PCCLD currently is taking final steps constructing three new libraries in underserved areas of our county. As we count down the days until these new libraries open to the public, I recently had a unique opportunity to see this effort in a different light.
In July, I worked onsite in a remote village in Guatemala with a group helping build a new community library. I learned many things there, including what we take for granted here in our community can be a luxury somewhere else.
Guatemala is located in a historically rich region, where the indigenous Maya civilization dates back more than two-thousand years with a written language, beautiful works of art, sophisticated practices in mathematics and astronomy, advanced architectural and construction techniques and more. Today, however, Guatemala is a poor country where individual families possess only about five percent of the earning power compared with the typical household in the USA. The people of Guatemala were long subjugated by the Spanish and more recently the area was torn by civil war for nearly forty years from 1960 until the late 1990s. The country’s economy today principally is tied to agriculture and textiles, but it lacks some basic modern infrastructure such as reliable electricity, available machinery and potable water. When peace finally came to Guatemala, many citizens for the first time were guaranteed certain basic rights that we accept as a given in the USA, such as access to public education that only recently has become available to most citizens there through sixth grade.

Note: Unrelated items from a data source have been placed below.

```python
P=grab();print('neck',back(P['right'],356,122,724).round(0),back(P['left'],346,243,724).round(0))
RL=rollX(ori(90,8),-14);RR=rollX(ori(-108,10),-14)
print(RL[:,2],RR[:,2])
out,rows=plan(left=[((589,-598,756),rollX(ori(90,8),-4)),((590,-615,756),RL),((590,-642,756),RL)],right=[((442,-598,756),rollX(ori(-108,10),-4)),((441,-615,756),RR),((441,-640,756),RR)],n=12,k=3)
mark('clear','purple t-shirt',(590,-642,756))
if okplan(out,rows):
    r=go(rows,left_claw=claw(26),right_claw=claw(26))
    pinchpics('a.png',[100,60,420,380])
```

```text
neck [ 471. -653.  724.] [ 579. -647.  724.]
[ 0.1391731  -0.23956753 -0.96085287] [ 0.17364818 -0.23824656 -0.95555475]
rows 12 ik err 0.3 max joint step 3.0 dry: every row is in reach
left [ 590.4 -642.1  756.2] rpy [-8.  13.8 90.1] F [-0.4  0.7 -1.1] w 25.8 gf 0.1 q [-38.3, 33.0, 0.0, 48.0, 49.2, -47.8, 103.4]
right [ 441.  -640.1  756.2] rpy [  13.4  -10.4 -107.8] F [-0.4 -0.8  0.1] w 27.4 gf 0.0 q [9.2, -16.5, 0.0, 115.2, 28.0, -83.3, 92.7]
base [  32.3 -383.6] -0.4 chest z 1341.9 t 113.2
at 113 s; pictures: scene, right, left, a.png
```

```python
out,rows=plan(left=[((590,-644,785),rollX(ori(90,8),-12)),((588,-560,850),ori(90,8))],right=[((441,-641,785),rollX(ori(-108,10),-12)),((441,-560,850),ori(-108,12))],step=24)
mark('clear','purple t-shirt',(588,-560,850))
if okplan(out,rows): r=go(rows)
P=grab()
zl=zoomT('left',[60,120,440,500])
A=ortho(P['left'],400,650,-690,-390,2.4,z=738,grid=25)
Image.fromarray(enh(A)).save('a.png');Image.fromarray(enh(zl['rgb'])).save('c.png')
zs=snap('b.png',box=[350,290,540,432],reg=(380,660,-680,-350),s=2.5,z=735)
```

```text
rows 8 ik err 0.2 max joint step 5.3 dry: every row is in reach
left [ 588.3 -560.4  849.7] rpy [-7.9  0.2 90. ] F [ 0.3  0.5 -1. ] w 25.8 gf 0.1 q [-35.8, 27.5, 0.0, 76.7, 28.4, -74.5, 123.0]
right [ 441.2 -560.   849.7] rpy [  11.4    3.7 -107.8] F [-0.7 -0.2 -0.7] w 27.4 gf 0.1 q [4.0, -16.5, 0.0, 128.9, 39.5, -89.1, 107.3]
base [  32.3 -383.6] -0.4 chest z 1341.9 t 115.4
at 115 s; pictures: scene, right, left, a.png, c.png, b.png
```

Today, with peace in their nation, there are significant efforts underway to modernize Guatemala. This includes work to establish schools and libraries. My recent time there—along with members of the Pueblo Rotary Club and others—was part of a much bigger effort to provide the citizens of the area with improved access to education, information and literacy.
We worked mainly on preliminary construction of a library in Panimachivac, a community located in the distant highlands of the country, but we also visited the site of a recently completed community library that was a year in the making in the village of La Loma. Almost all work there is done by hand with very little machinery and only basic tools. Our USA team worked on the library during the day, and we were joined by villagers in the late afternoon as they returned from their daily toil in neighboring agricultural fields. Our effort was coordinated by PAVA, an in-country non-profit organization dedicated to helping the people of Guatemala.
I could not help but compare my daily life in Pueblo with the locals I worked alongside in Panimachivac and met in La Loma. Many of the things that we accept as given here are luxuries there, such as indoor plumbing, motorized transportation, professional healthcare, and so on.
Even our relatively modest contribution to enable greater access to information and literacy is important. One story can help illustrate this. Only the younger generation there commonly enjoys access to education. This means older people are often illiterate. So, it is meaningful now when a young girl in the village of La Loma can take out a book from the new library there on a topic like astronomy. She had learned to read in school and took the book home to read to her father, who is illiterate. He told her that although he had seen the stars, moon and sun, he never knew until that moment beyond what he saw in the sky.
My visit to Guatemala provided me with a fresh view of the rich life and opportunities afforded us here in the USA, which are what dreams are made of in places like Panimachivac and La Loma. It reinforced for me the universal value of free and open access to information, the joy of reading, and the importance of libraries, not only here in Pueblo but also around the world.